Bone strain measurements

At the beginning of the protocol, the oscillating device was calibrated by measuring strain from the tibia of two calibration animals that were the same age, gender, and breed as the animals used in the long-term study. Under a general halothane anesthesia using aseptic conditions, three three-element stacked rosette strain gauges (2-mm-gauge length, 120 Ω, FRA-2-11; TML Gauges, Kenkyujo, Japan) were attached to the left tibial midshaft, a site selected because of the ease in which the three surfaces of the tibia can be exposed with only a very minimum of musculoskeletal disruption.(27) Exposure of the tibial surface is prepared by removing a small (50 mm2) area of the periosteum, drying the exposed surface with anhydrous diethyl ether, and gluing the gauge to the surface with isobutyl 2-cyanoacrylate monomer (Ethicon, Ltd., Somerville, NJ, USA). Within 3 h of surgery, the animals were awake and fully ambulatory and were immediately capable of unrestricted activity.

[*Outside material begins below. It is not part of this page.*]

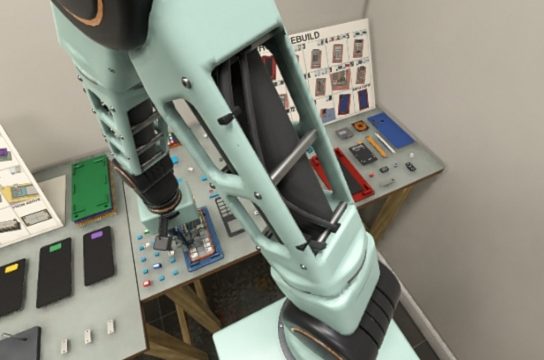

Each 120-Ω gauge was conditioned with a 3-V bridge excitation voltage and amplified with the Vishay Measurements group model 2100 system (Raleigh, NC, USA). A bridge amplifier gain of 1300× was used, and the amplified analog strain signals were filtered through low-pass anti-aliasing filters (Keithley Metrabyte AAF-8; Keithley Inc., Cleveland, OH, USA) with a cut-off frequency of 50 Hz and digitized with 16-bit resolution (National Instruments AT-MIO-16X; National Instruments, Austin, TX, USA) at a sampling rate of 102.4 Hz. In this configuration, resolution of the system is better than 0.1 microstrain (με), yet strains in the range of ±2500 με also can be recorded. The filters and A/D board occupied three I/O slots of a 486 DX2 (66 MHz) PC. Data were stored in binary files on the PC's hard disk, using 37 kilobytes for each of the nine channels of strain signal. The strain caused by the oscillation of the mechanical device was digitized in real time and transferred to workstation storage (IBM RISC 6000) for analysis.

Microtomographic imaging

To generate three-dimensional (3D) models of the trabecular samples from the femur, the cubes were measured using a compact, fan-beam-type desktop μCT system (μCT 20; Scanco Medical, Zurich, Switzerland), also referred to as desktop μCT.(28) For each bone cube, a total of 300 microtomographic slices (512 × 512 pixels) were acquired. Data were stored in 3D image arrays with a 34-μm3 voxel size. A constrained 3D Gaussian filter was used to partly suppress the noise in the volumes. Bone tissue was segmented from marrow and soft tissue using a global thresholding procedure.(29) All samples were binarized using the same parameters for the filter width (1.2 voxels), the filter support,(2) and the threshold (10.2% of the maximal attenuation). To ensure that the data were not influenced by edge artifacts due to cube preparation, only a centered 8.3-mm cube, automatically positioned within the 10-mm cube, was considered. The operator who measured the samples was blinded with respect to the grouping. Samples were numbered consecutively and the analysis was performed automatically without any interference by the operator.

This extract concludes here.